Ирина Иванченко обладает сильным поэтическим характером. Стихи её крепко сбиты. Она уверенно держит эмоциональный строй стихотворения! Образность и метафоричность её стихотворной речи убедительны. Точность словоупотребления безупречная. Интонация её узнаваема. Стихотворения Иванченко, словно корабли, которые не ищут гавани, а неудержимо стремятся выйти навстречу волне.

Д. Ч.

 

СИНАЙ

 

Светает. Конвой у ворот, и рабы, и собаки.

Вот-вот над горою покажется первая просинь.
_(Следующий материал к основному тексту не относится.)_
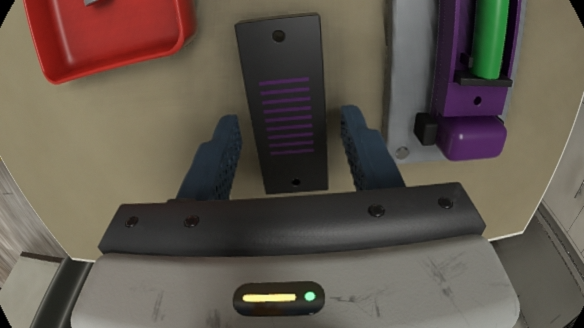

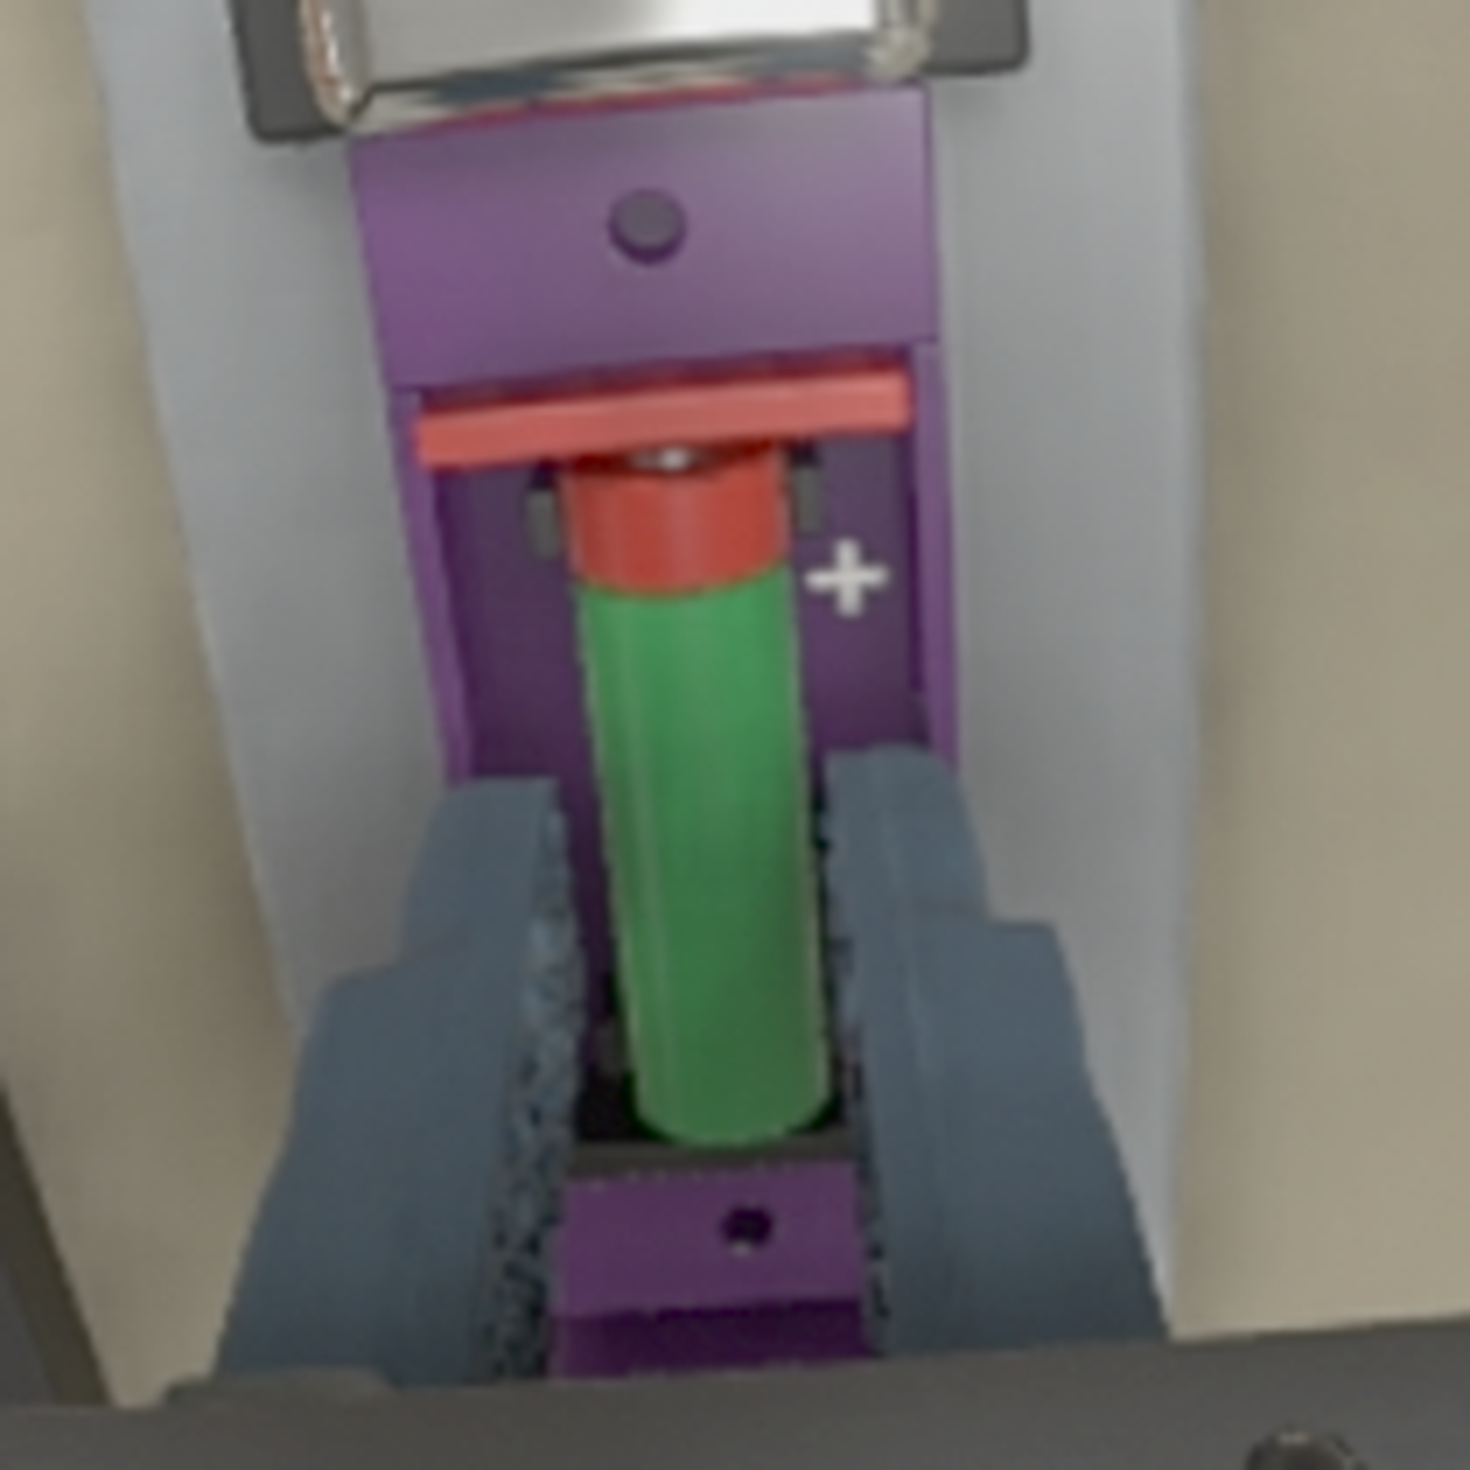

Здесь чёрные козы пасутся у мусорных баков

и гонит ораву туристов курчавый Иосиф.

 

Здесь камни в корзинах, а манну ещё не собрали,

и козы пасутся, не зная, что скоро – на бойню,

что совесть и зависть родней, чем Иосиф и братья,

а в каждом из нас умещаются раб и конвойный.

 

Здесь катится по небу солнце верблюжьей колючкой,

гонимое ветром, ранимое встречным утёсом.

Рабы сердобольней конвойных, а значит живучей,

и рабскую участь до времени терпит Иосиф.

 

У стен монастырских чумазые дети играют

в менял и торговцев и камни сбывают приезжим.

Конвой отпирает ворота ключами от рая,

и солнце цветёт, как терновник, растёт, как надежда.

 

Здесь путников помнит щебёнка дороги, за нею

гора каменеет от страха в присутствии Бога.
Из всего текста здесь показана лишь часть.